フォントはセリフ(ひげ)と呼ばれる飾りがついている「セリフ体」と、飾りがついていない「サンセリフ体」の2種類に大きく分類されます。サンセリフ体の”サン”とは、フランス語で「ない」という意味で先端の飾りがないという意味です。セリフ体/明朝体は文字が細く、読み手に負担を与えないのが最大の特長です。読みやすさを重視したい場合は、こちらを選択するといいでしょう。一方でサンセリフ体/ゴシック体は視認性を重視する場合には有効です。例えば重要な単語や見出しなど、文字を目立たせたい場合などにはに向いています。

[ セルフ体の特徴 ]

「格調高い」「高級な」「伝統的な」といったイメージや印象があります。古代イタリアの石刻文字が起源ともいわれており、長文でも読みやすいという特徴があります。英字新聞などはセリフ体で構成されていることが多く、和文フォントでは明朝体がこれにあたります。

[ サンセリフ体の特徴 ]

「モダン」「カジュアル」「シンプル」といったイメージや印象があります。サンセリフ体は特に視認性に長けているのが特徴です。例えば、Appleの指定書体としてMyriad Proも一時期採用されていました。和文フォントではゴシック体ががこれにあたります。

ハイブランドに見るロゴデザインのリニューアル事例

ブランドのロゴは、そのブランドの個性や特徴を最も象徴しています。
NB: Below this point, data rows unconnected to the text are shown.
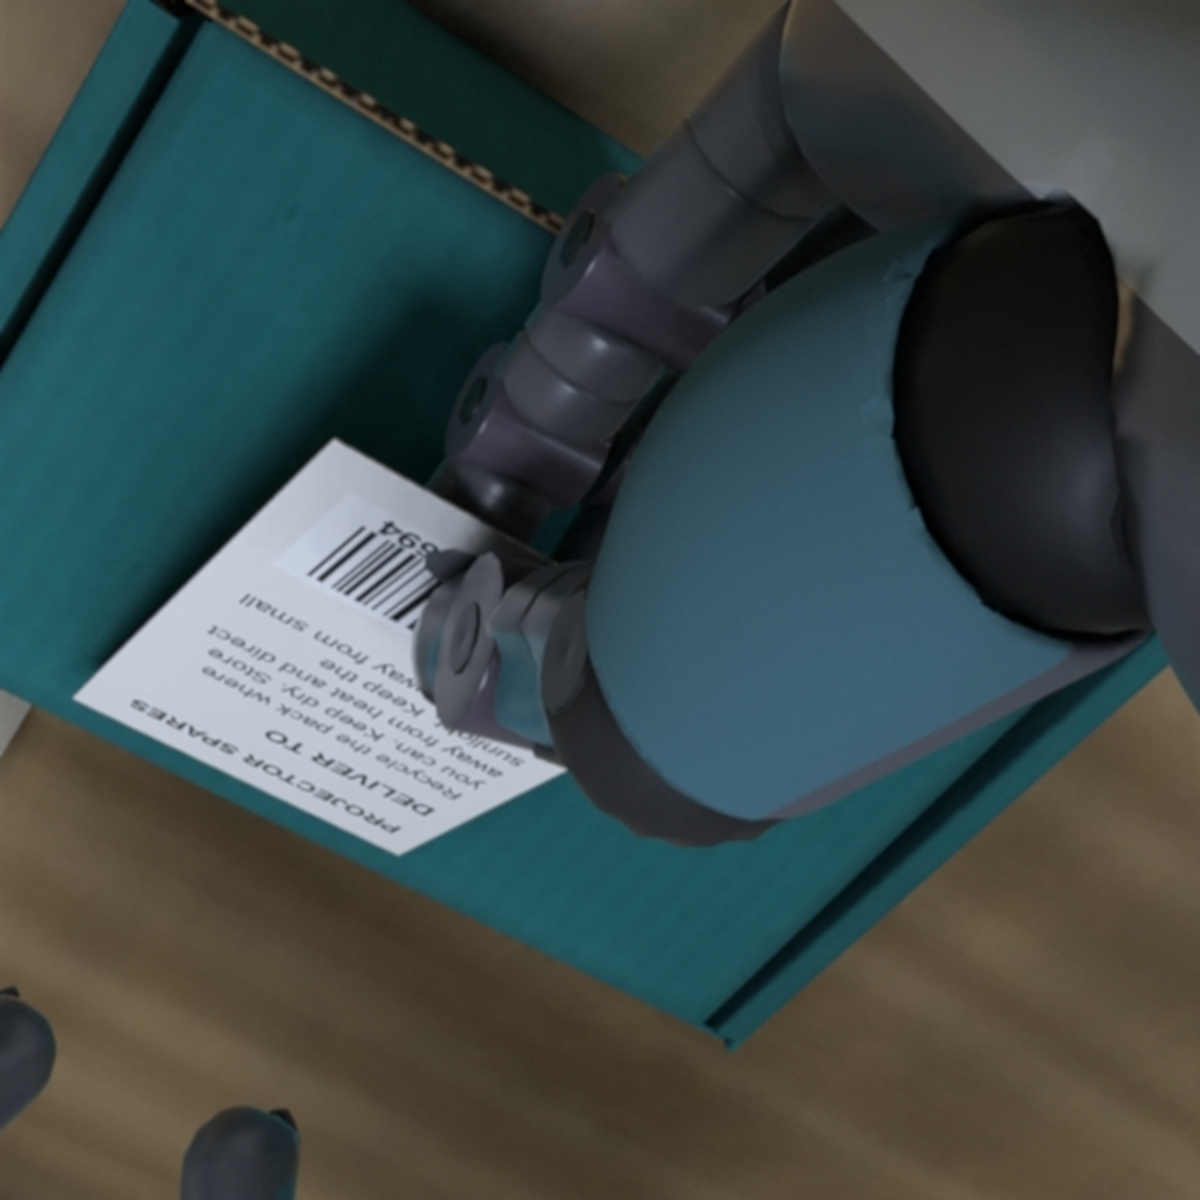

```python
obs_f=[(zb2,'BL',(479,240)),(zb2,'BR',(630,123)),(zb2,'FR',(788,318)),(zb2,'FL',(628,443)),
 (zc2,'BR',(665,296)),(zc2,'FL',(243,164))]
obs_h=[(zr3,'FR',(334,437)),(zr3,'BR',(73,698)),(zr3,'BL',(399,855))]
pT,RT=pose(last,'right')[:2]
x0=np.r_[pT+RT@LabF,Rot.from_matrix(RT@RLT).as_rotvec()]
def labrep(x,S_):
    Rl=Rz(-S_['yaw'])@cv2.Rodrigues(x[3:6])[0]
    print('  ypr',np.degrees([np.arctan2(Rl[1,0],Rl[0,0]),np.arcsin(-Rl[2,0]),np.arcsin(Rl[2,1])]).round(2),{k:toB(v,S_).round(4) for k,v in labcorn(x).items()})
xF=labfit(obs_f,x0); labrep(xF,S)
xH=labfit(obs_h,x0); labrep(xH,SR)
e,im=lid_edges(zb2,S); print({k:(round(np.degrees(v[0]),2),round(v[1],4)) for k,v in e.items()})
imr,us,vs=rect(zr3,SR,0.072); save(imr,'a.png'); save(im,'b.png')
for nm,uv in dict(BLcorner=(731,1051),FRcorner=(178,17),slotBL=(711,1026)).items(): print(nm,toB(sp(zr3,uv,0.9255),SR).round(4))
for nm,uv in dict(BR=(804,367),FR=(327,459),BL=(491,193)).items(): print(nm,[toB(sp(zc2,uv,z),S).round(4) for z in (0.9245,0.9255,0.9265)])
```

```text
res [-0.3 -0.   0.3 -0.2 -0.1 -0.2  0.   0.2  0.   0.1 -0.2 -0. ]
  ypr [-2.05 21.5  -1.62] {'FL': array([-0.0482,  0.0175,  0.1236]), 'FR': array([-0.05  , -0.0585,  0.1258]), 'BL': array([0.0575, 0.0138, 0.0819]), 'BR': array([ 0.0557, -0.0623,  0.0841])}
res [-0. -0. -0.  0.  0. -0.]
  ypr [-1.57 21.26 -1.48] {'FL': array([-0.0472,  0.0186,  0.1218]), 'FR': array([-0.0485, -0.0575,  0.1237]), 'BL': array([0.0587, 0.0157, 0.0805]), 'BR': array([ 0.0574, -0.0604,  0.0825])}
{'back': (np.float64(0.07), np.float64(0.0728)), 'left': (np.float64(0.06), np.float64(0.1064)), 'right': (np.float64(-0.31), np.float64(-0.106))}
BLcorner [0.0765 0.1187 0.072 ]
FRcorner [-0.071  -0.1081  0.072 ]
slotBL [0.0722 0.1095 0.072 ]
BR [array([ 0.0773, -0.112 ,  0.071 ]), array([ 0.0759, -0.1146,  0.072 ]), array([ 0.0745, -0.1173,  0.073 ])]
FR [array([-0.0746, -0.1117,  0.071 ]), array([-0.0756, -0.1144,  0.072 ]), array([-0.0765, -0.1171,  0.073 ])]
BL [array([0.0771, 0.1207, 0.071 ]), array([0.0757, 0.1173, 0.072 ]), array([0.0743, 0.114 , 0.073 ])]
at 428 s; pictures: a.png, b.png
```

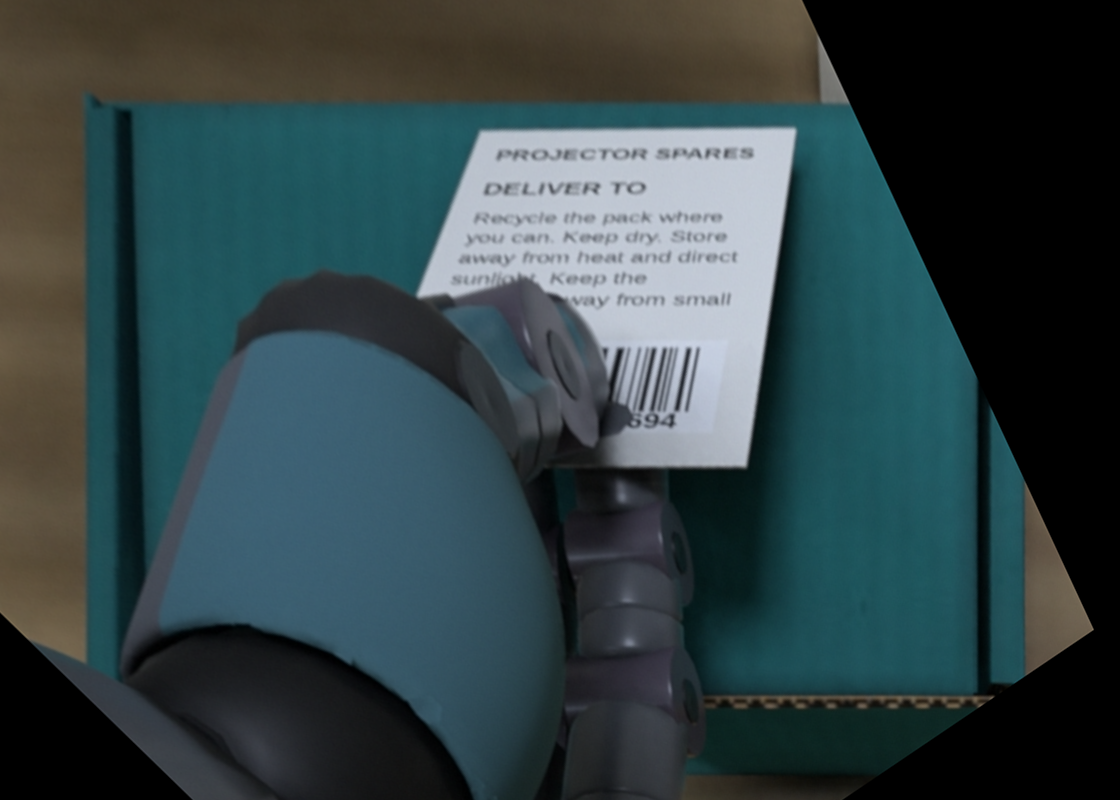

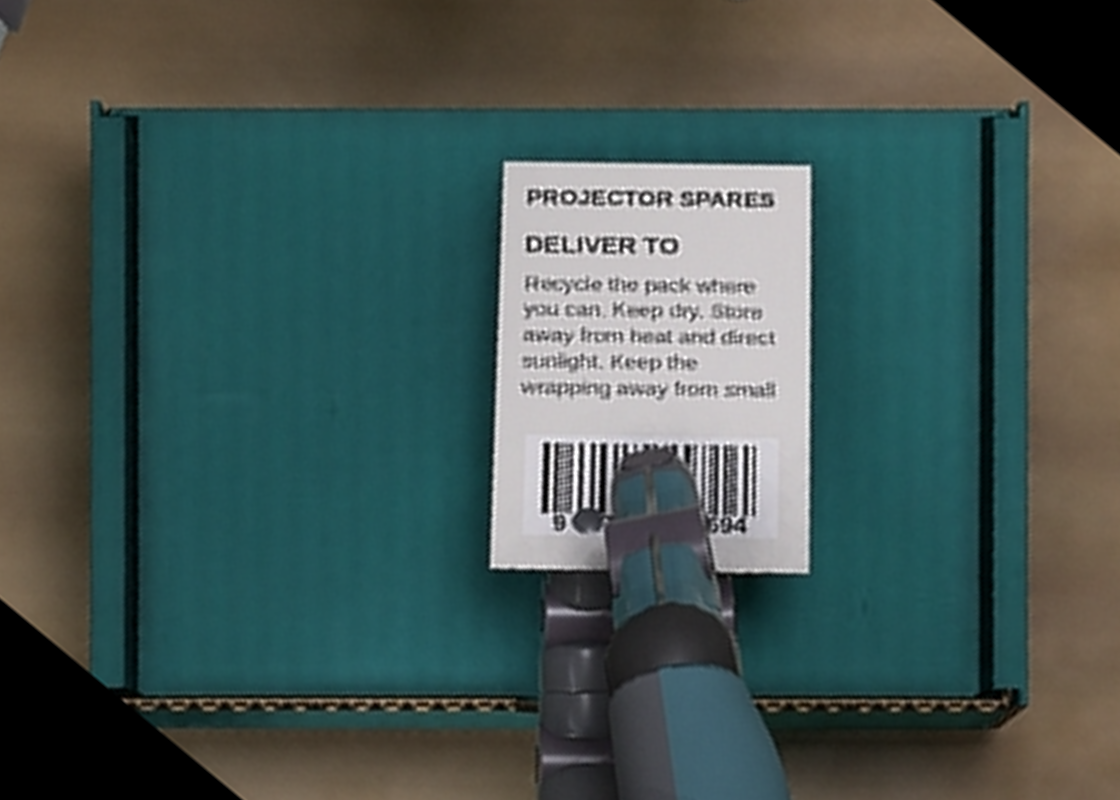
富裕層をターゲットとしているハイブランドにとって、プレミアム感やゴージャスなイメージを表すための重要な役割があります。また、長く愛され親しまれてきたロゴをリニューアルすることは、ブランドイメージを刷新することにもつながります。一見すると新旧のロゴが似通っているようにも感じますが、時代に合わせたリブランディングとして捉えると有効なのかも知れません。

[ BALENCIAGA ]

旧ロゴは白地に横長に伸びたフォルムなのに対して、新ロゴはグレー地に縦長なフォルムで、シンプルでより洗練されたデザインになっています。

[ CELINE ]

旧ロゴは「E」の文字の上に「’」特徴的なアクセントがありましたが、新ロゴはアクセントを削除し、文字間を狭めウエイトも重いデザインになっています。

[ BURBERRY ]

旧ロゴはセリフ体で馬のシンボルが目立ちます。新ロゴは馬のシンボルを削除し、シンプルなサンセリフ体で視認性の高いデザインになっています。

ブランドとしての独自性とは

ブランドにとって独自性はとても重要なはずです。このように似たようなロゴばかりでいいのでしょうか?上記のロゴ一覧で比較してみると、どれも似たようなフォントに見えます。海外の考え方は「フォントは完成されたもの」であり、選んだフォントをそのまま使うことも多いため、似たようなロゴが存在しているようです。

視認性重視のロゴデザインの現状

ハイブランドがなぜブランドのロゴをリニューアルするのか?それは時代とともに移りゆくメディアが関係しています。今までは消費者が情報を得る手段として「紙」が主流でした。そして紙面で見るフォントとしては、「セリフ体が視認性が高く、ロゴも伝わりやすかったので多く使用されてきました。しかし、現在の情報を得る手段は「モバイル」が主流です。スマートフォンで小さな表記でも視認性が高いのが「サンセリフ体」だからです。実際、新しいブランドや人気のブランドはシンプルなサンセリフ体のロゴが多いのも事実なのです。

動画時代に対応するためのロゴデザイン

YouTubeなどは解像度の関係でセリフ体のひげ部分などはつぶれて消えてしまいます。例えば動画のサムネイルにサンセリフ体や明朝体を使用しているのを見たことがありますか?また、動画のテロップ、映画の字幕なども細い文字は映像と同化しやすかったりするため、太く可読性の高いフォントが求められます。その結果、サンセリフ体(ゴシック体)などが人気になったのも当然なのでしょう。こうしたフォントの時流はいつの時代も起こることなのです。

まとめ

ロゴデザインとフォントの関係はとても重要でイメージに大きく作用します。しかし、現在はイメージばかりを優先するのではなく、表示環境を考慮し「視認性」や「再現性」を重視する傾向も理解できます。どちらか一方を優先するのではなくバランスと調和のとれたロゴデザインの開発が一層求められるのでしょう。